As a family we have been farming in the Purbecks since 1962, when Guy and Mary Hole took on the tenancy at Bradle Farm just outside of Church Knowle on the south coast of Dorset. As it stands, we have a dairy farm, some beef cattle, and few pigs and sheep. We also have a butchery from which we sell our own produce.
We do our best to adhere to a traditional style of mixed enterprise farming to suit the undulating valleys, paddocks, hedgerows and woodlands that the Isle of Purbecks have to offer, whilst using modern equipment and methods. Sustainable farming is very important to us, and we try to be as self-sufficient as possible. Below are the key points that help define our business…
We produce our own dairy cows for milking, but also to rear our own beef cattle for meat.
The crops we grow (wheat, barley, oil seed rape, oats and maize) are primarily grown to provide feed and straw bedding for our own livestock, with any produce left being sold for further processing, such as porridge and biscuits.
We grow our own grass/silage/hay to feed to our animals in the autumn and winter months when they need to be indoors and let them outside to graze when the weather and ground conditions allow. This is usually six months in and six months out.
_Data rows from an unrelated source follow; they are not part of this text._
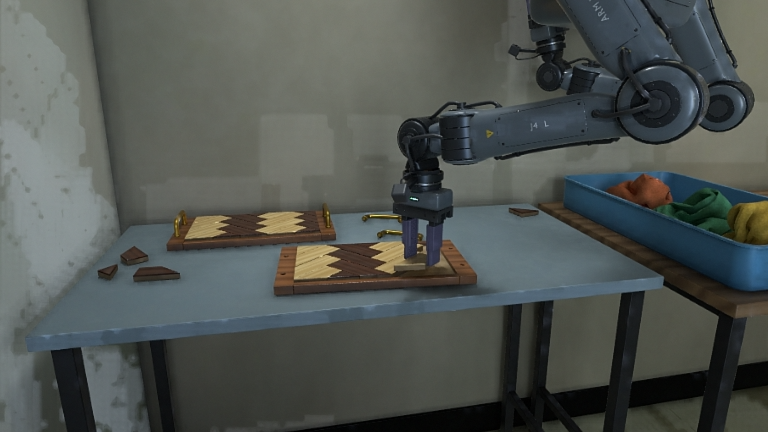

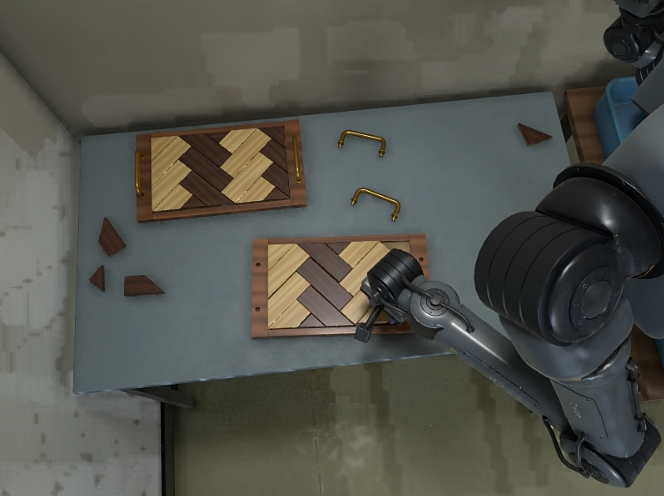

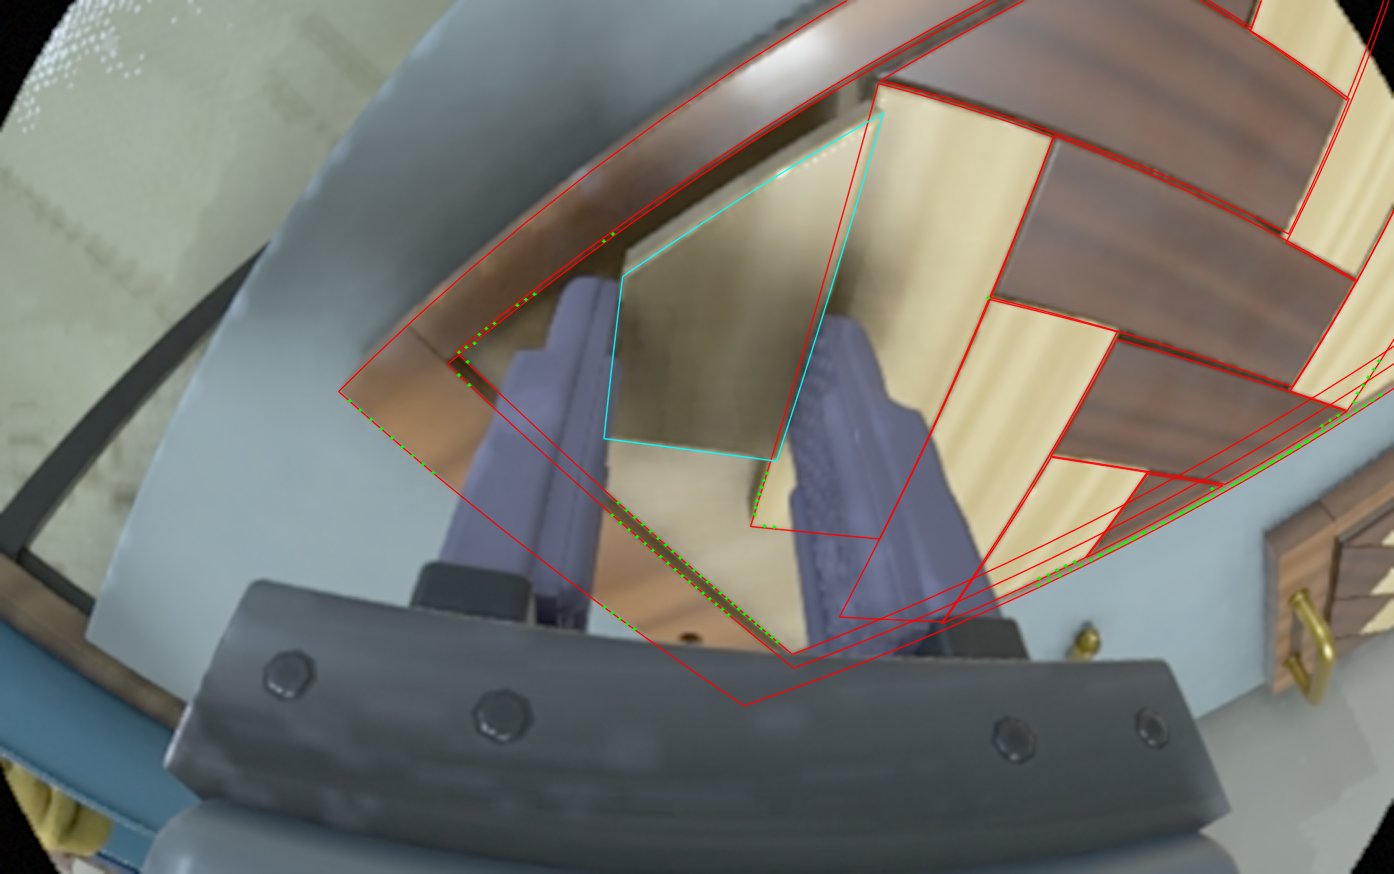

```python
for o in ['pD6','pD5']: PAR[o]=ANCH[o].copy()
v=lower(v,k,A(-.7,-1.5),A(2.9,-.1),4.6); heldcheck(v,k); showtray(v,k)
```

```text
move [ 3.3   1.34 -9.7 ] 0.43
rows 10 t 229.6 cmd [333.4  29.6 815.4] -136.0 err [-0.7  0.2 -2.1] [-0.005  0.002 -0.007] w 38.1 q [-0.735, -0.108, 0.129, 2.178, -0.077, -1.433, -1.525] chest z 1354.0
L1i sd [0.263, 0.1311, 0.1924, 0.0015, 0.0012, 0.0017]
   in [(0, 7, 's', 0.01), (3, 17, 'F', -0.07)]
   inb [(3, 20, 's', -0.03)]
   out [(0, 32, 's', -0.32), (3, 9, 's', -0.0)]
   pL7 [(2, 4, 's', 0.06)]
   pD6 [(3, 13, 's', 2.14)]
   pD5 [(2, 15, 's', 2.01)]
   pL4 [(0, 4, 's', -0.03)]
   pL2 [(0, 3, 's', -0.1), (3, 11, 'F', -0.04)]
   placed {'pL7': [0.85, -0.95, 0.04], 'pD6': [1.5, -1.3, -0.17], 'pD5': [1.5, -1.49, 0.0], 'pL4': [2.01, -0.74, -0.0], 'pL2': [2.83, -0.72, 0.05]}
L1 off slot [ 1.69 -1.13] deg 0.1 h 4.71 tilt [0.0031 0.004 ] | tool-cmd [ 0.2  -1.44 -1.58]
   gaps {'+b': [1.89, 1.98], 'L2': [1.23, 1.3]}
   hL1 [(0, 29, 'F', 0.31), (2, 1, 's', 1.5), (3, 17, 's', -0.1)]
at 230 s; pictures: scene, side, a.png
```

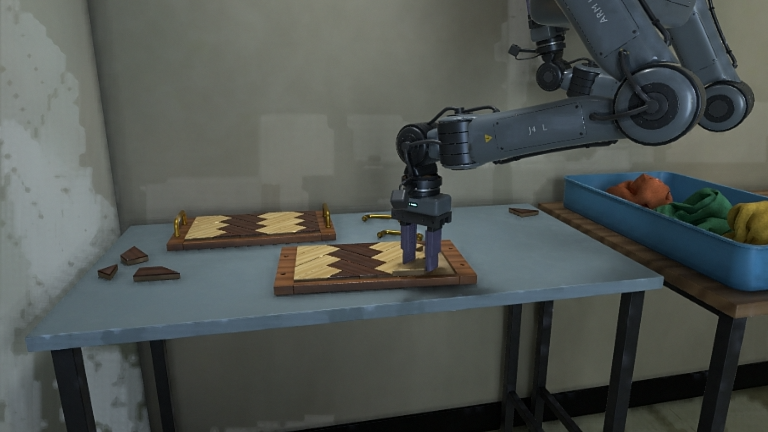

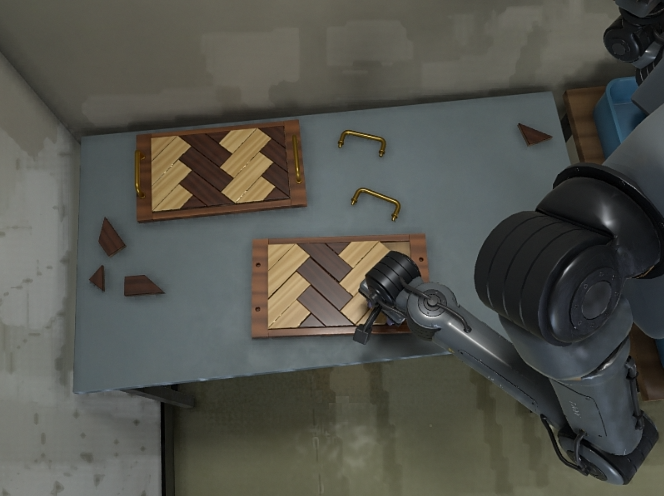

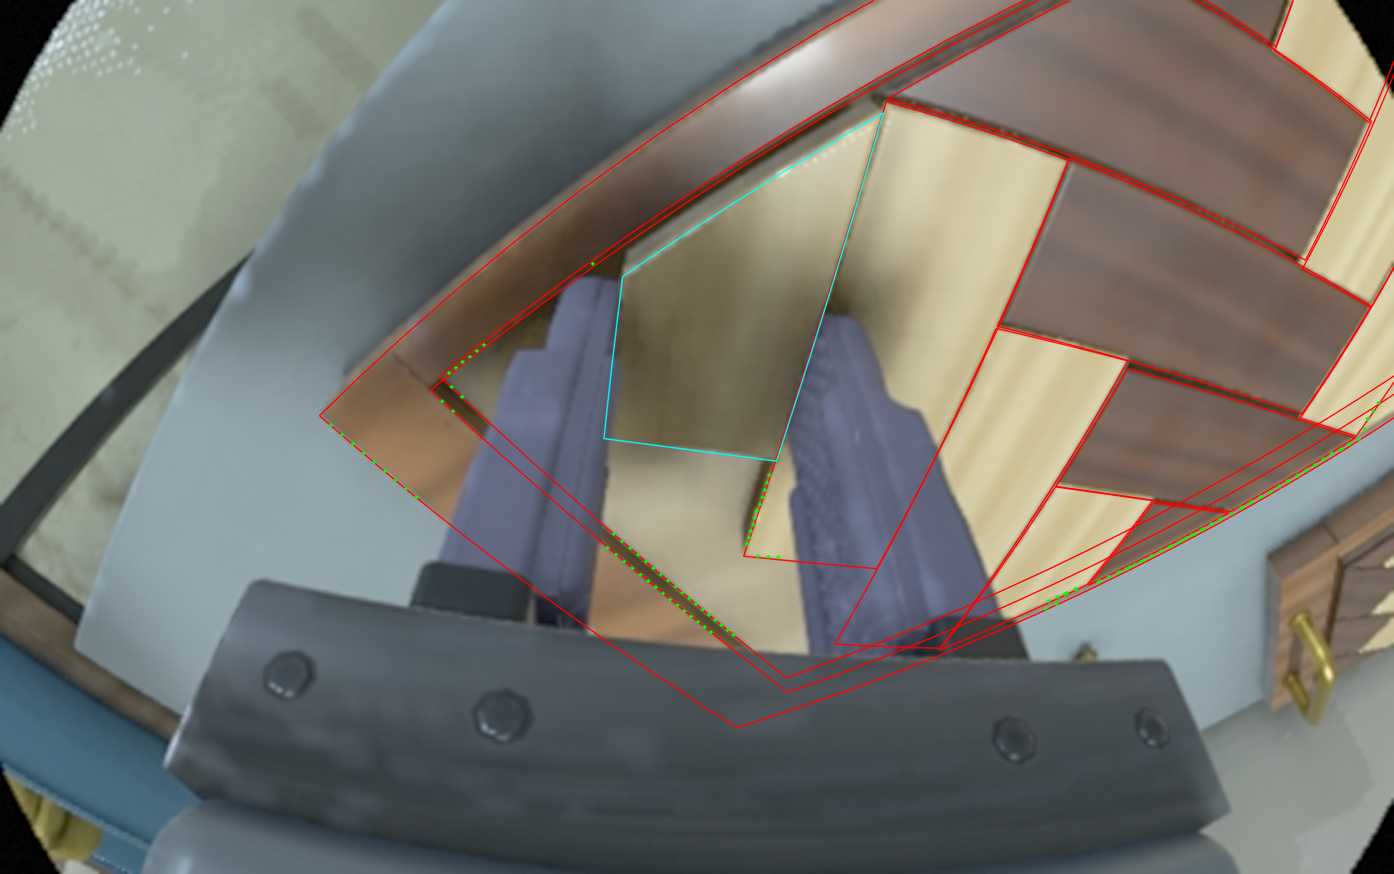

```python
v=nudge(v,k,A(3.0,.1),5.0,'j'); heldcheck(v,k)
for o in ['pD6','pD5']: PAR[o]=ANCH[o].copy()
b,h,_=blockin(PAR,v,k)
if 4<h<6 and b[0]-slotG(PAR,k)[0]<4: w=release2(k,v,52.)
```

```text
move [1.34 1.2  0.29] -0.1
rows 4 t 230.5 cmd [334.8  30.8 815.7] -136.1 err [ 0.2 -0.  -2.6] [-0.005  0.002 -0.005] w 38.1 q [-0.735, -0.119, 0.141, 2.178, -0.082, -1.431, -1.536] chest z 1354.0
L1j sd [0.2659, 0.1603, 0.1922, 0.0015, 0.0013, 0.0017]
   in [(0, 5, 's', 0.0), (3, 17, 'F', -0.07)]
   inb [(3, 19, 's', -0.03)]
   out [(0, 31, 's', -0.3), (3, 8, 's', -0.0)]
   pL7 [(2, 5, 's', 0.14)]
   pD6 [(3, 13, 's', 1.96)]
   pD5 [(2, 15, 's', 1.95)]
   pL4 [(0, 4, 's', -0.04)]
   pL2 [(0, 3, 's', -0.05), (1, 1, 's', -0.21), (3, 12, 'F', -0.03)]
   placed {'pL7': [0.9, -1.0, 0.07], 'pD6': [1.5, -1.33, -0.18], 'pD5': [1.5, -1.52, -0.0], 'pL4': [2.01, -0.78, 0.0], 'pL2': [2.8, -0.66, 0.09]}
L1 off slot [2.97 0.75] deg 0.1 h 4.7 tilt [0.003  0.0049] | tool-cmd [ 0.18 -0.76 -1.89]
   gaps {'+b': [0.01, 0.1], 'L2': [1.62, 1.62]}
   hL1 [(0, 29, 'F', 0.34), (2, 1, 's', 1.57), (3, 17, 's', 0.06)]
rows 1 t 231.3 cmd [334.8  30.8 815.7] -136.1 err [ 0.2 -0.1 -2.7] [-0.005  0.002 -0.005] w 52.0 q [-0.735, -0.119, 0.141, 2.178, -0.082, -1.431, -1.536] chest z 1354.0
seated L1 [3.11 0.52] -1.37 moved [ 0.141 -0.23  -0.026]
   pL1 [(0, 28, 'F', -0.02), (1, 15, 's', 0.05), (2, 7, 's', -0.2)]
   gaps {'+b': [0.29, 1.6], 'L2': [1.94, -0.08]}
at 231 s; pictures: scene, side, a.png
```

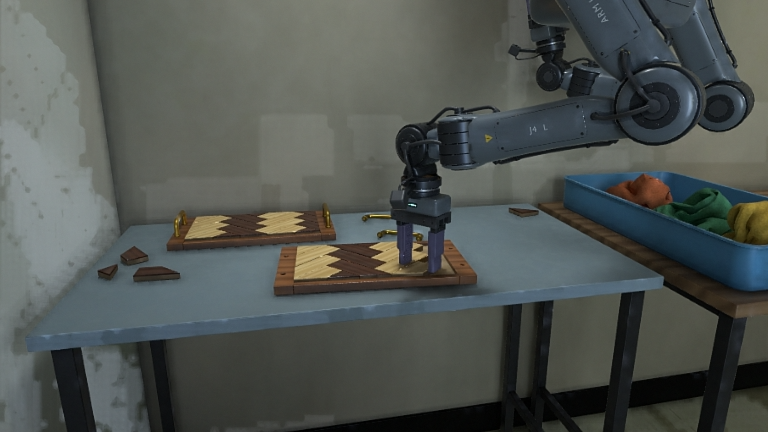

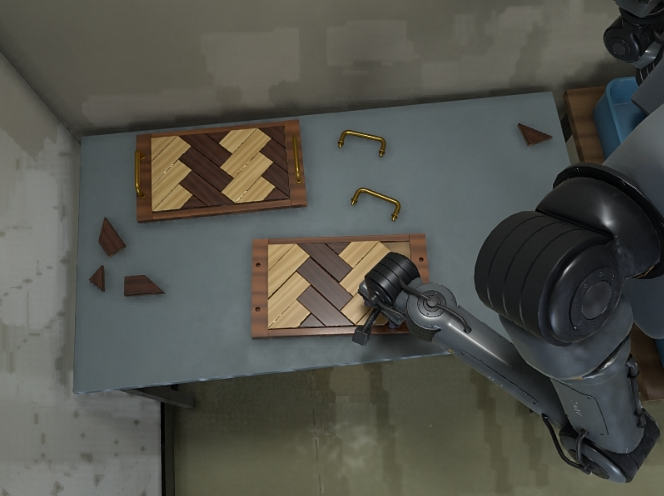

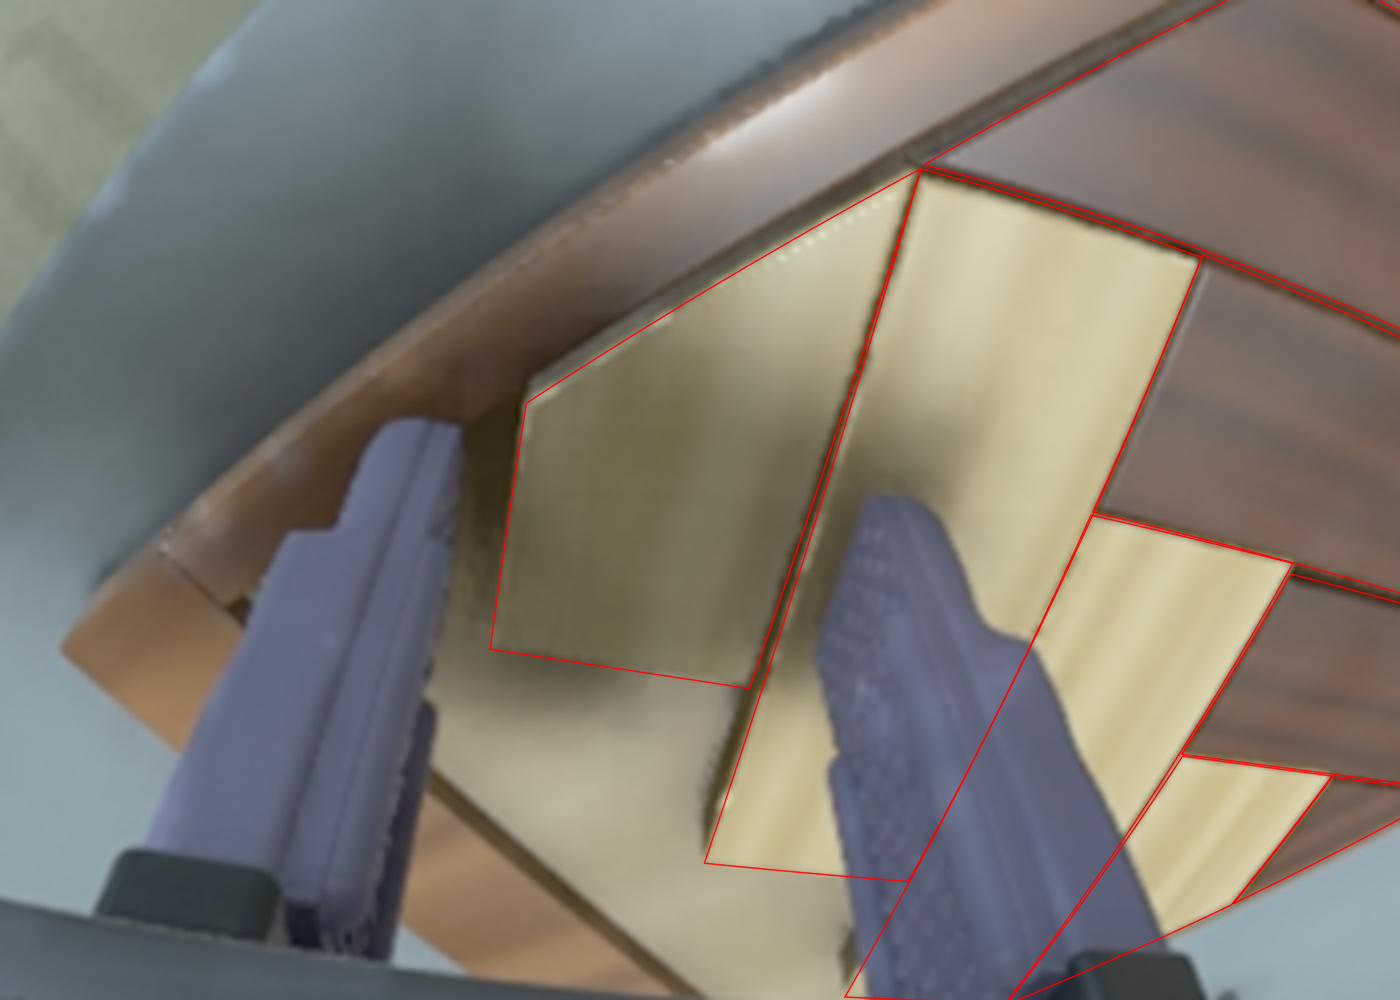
We manage all our slurry and farmyard manure as fertiliser, spreading it on cut crop ground to work back in to the soil, or on short grass ground to help it grow.
•We manage slurry, discarded bedding and farmyard manure as a natural fertiliser as best as we can, spreading it on cut crop ground to plough back in (stubble), or on short grass ground to help it grow. It's in our interest to do this to reduce fertiliser costs!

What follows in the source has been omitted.